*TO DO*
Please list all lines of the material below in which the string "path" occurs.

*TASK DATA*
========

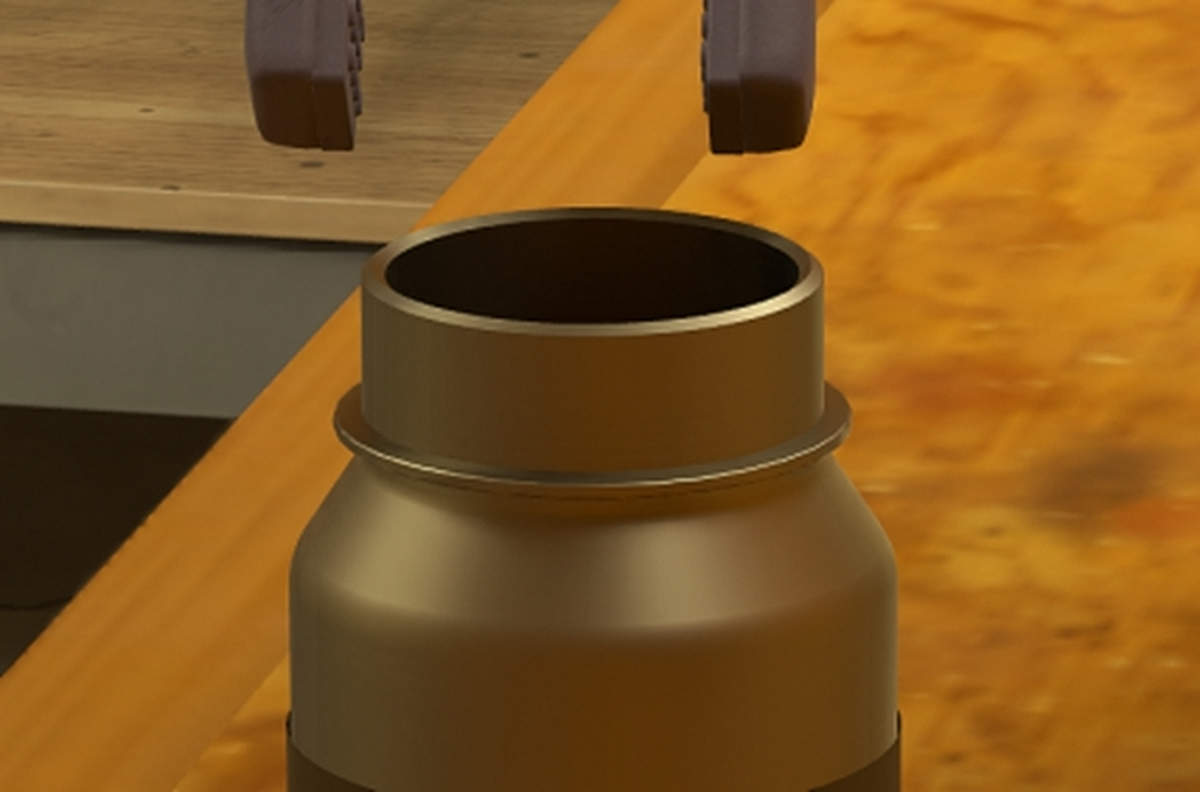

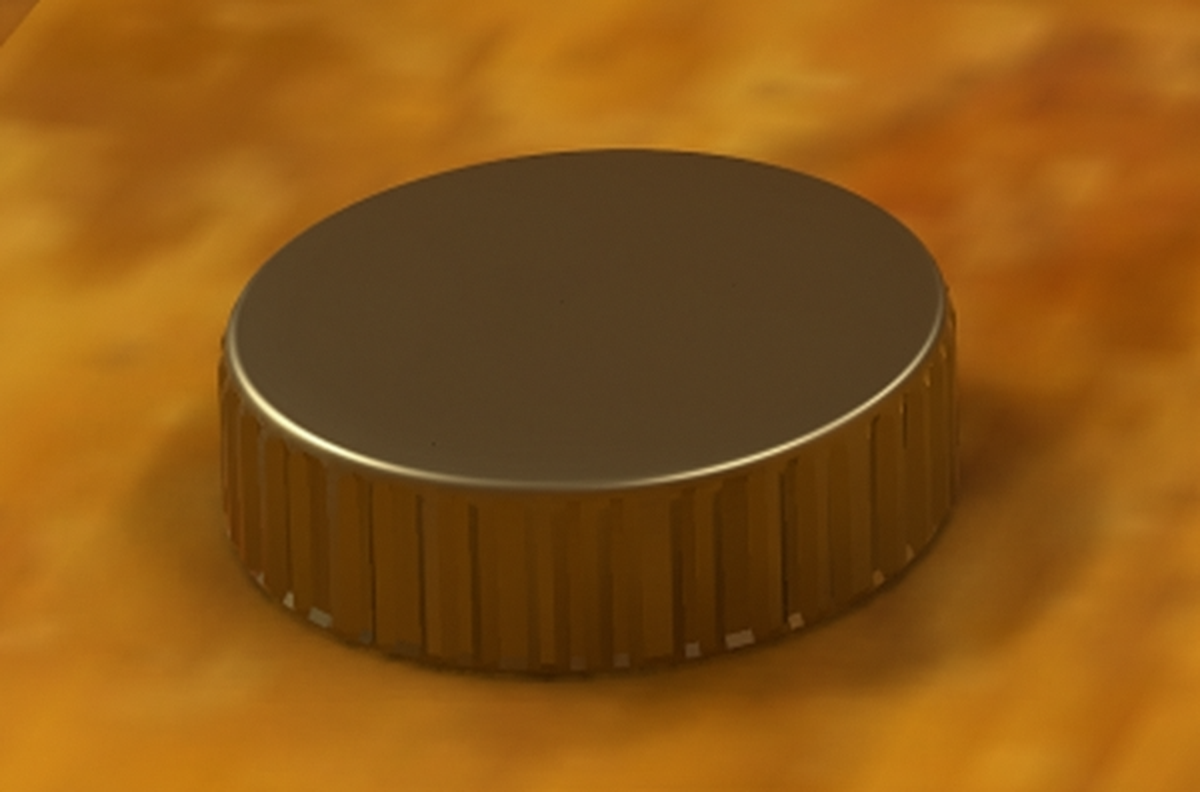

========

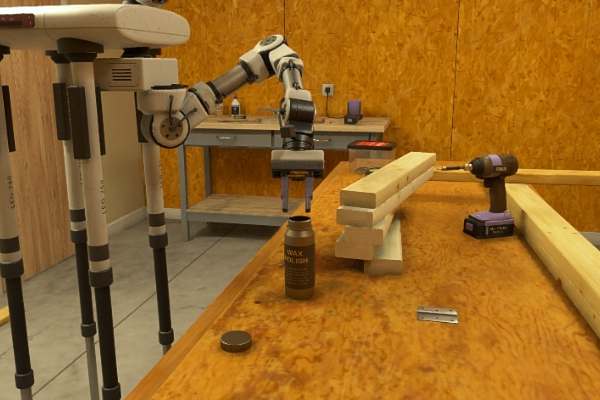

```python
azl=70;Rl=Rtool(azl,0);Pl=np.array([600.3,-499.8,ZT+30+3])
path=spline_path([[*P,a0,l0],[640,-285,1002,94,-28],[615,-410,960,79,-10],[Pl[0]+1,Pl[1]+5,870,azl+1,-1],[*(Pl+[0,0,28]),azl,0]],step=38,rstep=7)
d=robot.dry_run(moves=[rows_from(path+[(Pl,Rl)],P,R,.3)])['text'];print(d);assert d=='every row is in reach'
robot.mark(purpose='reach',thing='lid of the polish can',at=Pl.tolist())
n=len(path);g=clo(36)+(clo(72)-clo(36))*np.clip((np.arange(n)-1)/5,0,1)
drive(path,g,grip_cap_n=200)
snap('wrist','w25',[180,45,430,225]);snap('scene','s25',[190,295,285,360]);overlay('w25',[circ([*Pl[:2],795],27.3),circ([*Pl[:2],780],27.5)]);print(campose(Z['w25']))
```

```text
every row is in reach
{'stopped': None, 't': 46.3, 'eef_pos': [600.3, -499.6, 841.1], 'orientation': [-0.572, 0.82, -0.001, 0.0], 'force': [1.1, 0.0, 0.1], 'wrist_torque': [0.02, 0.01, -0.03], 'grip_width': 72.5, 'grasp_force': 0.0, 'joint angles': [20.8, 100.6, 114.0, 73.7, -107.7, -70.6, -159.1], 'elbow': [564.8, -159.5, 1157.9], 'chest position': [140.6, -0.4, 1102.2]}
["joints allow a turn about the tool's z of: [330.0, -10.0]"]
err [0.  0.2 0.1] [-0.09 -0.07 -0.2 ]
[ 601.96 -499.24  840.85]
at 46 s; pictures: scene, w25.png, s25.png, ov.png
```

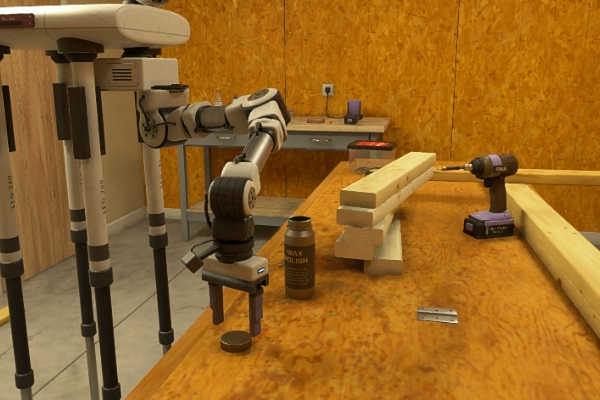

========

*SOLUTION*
path=spline_path([[*P,a0,l0],[640,-285,1002,94,-28],[615,-410,960,79,-10],[Pl[0]+1,Pl[1]+5,870,azl+1,-1],[*(Pl+[0,0,28]),azl,0]],step=38,rstep=7)
d=robot.dry_run(moves=[rows_from(path+[(Pl,Rl)],P,R,.3)])['text'];print(d);assert d=='every row is in reach'
n=len(path);g=clo(36)+(clo(72)-clo(36))*np.clip((np.arange(n)-1)/5,0,1)
drive(path,g,grip_cap_n=200)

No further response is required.